From: Martin McCormick <martin@dc.cis.okstate.edu>
Date: Sat, 07 Jul 2001 15:19:17 -0500
To: w3c-wai-ig@w3.org
Message-Id: <E15IyXt-00020y-00@dc.cis.okstate.edu>
	I have recently been carrying on a dialog with a
representative of a private company that runs an instructional
web site.  It is a perfect example of how even well-meaning
efforts to make the material accessible run in to snags that
frustrate everybody from the provider of the material to its
en tended audience.

	I am a UNIX user both in my job and at home and
discovered that I could not use a certain web site at all because
javascript is used to drive the navigation of the site.  This
means that any browser that accesses the site must use scripting
to do even the simplest selection of links and downloading of
pages.

	Lynx and all its text-oriented relatives do not use
scripting because the scripting languages are closely tied to
either Netscape Navigator or Internet Explorer.  If one was going
to try to add scripting to lynx or another open-source browser,
the question would be, "Whose scripting do we go with?" There are
both technical issues and, even worse, proprietary issues which
hold back what might seem like the obvious solution which would
be to build a javascript engine and fix this problem.

	The company that runs the site had actually worked with a
state agency for the blind in making their material accessible,
but they essentially tuned their efforts to one and only one
screen reader which happens to be the most expensive and
technically complex screen reader there is.  What this means is
that persons who are blind who want to use the site must buy
Microsoft Windows right down to specific versions, the screen
reader that things were optimized to, again, down to the specific
version, and use Internet Explorer at a specific revision number.
Stray outside the box anywhere along this path and things will start to break.
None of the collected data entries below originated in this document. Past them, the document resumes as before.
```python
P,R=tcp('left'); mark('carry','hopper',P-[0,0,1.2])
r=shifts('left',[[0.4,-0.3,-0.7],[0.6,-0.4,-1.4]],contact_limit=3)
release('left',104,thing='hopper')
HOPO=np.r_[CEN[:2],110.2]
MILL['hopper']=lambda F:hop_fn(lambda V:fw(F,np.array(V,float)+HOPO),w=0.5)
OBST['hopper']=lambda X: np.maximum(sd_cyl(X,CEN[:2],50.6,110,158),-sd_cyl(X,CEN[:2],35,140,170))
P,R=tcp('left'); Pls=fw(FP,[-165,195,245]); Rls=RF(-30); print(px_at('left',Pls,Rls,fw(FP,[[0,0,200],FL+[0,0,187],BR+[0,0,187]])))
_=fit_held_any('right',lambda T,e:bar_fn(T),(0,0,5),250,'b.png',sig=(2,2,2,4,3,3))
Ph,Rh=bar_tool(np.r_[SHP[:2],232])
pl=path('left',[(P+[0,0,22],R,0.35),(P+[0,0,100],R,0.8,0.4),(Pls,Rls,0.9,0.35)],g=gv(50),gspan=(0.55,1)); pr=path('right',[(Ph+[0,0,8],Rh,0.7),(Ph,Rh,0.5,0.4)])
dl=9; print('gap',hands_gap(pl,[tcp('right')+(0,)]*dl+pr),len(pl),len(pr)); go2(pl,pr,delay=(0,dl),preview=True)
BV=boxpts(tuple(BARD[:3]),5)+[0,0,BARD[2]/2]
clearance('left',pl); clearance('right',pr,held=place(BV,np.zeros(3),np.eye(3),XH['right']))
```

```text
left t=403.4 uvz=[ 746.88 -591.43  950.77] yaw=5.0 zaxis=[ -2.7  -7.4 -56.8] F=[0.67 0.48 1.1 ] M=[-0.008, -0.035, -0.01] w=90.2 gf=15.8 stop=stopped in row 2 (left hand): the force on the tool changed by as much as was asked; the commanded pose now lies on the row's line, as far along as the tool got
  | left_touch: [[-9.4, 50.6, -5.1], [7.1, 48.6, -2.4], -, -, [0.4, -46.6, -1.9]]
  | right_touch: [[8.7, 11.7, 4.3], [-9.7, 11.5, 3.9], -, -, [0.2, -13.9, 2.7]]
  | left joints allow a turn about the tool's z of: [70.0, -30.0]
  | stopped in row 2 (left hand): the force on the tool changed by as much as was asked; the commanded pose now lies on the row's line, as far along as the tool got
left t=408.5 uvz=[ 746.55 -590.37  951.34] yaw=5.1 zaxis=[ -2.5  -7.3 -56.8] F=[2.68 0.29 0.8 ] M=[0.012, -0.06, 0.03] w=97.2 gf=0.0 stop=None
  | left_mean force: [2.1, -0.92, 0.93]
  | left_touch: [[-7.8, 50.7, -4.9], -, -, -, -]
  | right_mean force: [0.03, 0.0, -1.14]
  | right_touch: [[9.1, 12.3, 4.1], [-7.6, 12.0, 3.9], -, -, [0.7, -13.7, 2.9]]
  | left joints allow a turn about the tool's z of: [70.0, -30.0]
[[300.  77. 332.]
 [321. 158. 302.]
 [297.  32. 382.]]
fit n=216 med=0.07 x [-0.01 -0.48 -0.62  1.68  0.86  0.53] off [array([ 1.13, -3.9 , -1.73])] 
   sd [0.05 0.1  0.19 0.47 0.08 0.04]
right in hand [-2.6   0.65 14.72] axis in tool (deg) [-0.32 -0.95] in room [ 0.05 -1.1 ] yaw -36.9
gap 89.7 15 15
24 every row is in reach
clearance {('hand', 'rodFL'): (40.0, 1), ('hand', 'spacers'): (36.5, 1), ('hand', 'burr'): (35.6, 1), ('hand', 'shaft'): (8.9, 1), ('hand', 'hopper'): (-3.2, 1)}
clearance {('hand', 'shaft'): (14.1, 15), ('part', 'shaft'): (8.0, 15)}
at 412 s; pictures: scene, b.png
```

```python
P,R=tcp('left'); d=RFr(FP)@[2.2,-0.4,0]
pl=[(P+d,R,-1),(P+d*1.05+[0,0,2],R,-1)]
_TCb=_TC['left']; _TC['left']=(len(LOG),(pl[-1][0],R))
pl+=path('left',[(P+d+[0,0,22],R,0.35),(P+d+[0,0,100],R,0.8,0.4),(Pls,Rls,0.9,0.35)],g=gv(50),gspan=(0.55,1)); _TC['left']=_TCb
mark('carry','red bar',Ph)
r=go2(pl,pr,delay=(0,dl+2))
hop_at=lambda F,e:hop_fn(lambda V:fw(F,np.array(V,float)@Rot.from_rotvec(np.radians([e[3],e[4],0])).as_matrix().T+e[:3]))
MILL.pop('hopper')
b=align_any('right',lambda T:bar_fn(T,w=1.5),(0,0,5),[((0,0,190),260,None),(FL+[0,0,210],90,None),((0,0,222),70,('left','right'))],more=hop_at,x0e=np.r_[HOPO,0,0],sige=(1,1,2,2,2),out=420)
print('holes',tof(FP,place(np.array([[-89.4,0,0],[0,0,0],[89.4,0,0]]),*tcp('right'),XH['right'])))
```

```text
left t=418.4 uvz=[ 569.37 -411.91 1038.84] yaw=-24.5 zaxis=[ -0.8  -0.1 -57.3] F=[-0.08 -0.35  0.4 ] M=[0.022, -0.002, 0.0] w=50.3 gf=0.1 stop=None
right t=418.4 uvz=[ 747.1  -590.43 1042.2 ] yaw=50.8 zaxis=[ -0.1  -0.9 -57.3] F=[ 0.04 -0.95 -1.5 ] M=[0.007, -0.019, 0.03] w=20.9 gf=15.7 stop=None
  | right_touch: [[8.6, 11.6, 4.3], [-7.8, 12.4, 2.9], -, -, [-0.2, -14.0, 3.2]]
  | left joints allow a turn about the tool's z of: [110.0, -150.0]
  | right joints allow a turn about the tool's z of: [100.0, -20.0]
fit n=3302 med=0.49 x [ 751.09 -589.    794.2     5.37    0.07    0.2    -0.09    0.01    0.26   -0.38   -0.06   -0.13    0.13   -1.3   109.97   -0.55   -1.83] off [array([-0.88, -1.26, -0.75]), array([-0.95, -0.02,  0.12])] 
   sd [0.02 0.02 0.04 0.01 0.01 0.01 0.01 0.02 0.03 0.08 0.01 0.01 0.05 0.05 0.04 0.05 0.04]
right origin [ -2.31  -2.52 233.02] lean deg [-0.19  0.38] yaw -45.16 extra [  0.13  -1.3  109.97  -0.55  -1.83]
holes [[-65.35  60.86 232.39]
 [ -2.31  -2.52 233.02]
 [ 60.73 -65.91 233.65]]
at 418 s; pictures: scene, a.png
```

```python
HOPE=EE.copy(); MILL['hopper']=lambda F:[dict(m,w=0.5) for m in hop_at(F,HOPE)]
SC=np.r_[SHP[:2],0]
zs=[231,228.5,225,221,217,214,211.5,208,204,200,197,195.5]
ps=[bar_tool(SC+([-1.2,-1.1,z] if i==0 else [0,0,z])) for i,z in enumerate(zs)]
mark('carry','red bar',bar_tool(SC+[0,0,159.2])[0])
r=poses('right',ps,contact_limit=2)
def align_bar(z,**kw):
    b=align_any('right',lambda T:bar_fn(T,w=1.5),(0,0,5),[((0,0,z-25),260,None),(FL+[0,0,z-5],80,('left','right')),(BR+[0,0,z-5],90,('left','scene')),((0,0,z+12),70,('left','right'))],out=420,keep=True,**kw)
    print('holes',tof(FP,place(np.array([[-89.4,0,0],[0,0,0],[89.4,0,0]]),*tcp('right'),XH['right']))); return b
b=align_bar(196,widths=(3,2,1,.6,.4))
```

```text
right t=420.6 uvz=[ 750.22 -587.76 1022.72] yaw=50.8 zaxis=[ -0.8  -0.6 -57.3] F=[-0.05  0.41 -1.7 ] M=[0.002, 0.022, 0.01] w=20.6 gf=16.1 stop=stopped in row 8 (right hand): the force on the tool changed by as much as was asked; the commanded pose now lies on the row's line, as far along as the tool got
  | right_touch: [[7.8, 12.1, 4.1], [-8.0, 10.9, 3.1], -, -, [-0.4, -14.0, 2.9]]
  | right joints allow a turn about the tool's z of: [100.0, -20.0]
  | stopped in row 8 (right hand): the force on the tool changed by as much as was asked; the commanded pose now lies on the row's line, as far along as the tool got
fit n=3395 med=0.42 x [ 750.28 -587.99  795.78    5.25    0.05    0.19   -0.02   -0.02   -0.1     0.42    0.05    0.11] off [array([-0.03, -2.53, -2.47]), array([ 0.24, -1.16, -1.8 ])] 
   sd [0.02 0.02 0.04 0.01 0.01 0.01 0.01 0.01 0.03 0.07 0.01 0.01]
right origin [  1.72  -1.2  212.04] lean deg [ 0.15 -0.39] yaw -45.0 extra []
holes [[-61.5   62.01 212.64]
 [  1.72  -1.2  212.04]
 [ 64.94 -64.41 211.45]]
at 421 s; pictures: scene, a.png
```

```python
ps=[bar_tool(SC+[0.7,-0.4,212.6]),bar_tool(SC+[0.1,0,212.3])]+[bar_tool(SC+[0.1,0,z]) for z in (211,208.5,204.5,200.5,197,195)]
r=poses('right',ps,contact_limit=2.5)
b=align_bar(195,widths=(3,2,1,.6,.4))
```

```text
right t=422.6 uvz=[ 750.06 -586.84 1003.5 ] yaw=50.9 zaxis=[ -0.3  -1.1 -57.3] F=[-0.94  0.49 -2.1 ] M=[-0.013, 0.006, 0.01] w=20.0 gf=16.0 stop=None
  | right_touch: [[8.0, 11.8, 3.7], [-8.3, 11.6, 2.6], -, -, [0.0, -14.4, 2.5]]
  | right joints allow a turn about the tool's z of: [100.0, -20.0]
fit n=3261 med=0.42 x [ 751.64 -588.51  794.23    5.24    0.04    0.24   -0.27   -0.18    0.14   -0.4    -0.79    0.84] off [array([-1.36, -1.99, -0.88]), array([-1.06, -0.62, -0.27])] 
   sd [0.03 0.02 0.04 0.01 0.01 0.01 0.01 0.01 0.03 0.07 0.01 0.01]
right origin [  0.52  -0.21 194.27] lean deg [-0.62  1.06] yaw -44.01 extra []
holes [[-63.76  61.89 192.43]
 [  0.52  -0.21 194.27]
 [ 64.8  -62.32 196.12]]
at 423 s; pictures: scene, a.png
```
	My impression from talking to the representative is that
they absolutely and genuinely want to make it work.  They even
went to the trouble to create a text version of their
instructional material, even going so far as to create
keyboard alternatives to actions that were originally only done
by mouse.  What they failed to do was to do anything about the
underlying use of javascript instead of absolute links in
navigation.

	This company also uses bobby to validate their pages and
I think bobby should blow a whistle when javascript is used
because the script is just as much a show stopper as misuse of
frames and certain other elements.

	They did so many things right and still got it wrong in
the end.

	Why?  Because nobody seems to have figured out a good way
yet to describe what does make for an accessible site.  We have
lots of good suggestions for what not to do, but describing what
gives the widest range of people access to at least the server
engine so that it can retrieve requested information seems to be
very elusive.

	We've got two major problems.  We need to find some way
to have a commodity browser that can work with the javascript
navigation jungle that exists on so many sites today.  That is
going to be a big job from the bit of investigation I have done
on this topic.

	I think it is also fair to state that javascript UN levels
the playing field tremendously.  It is like an inside joke that
excludes all but those who know the meaning.  One
of the requirements for making sites as accessible as humanly
possible should be a non-scripted version of the web pages
period.  It should technically be possible for modern servers to
gracefully degrade or modify their output for any browser which has
scripting turned off or no scripting capability such as lynx and
several other browsers.  It should be a piece of cake for modern
servers to modify their output on the fly if they receive the
right identification string from a no-script client.

	No-script should be just another form of client-server
interaction, not somebody's arbitrary idea of obsolete
technology.  After all, wireless devices such as PDA's and
web-enabled cell phones may not know javascript either.

	We should sell the idea that no-script is an easy and
cheap alternative when complex and expensive don't work.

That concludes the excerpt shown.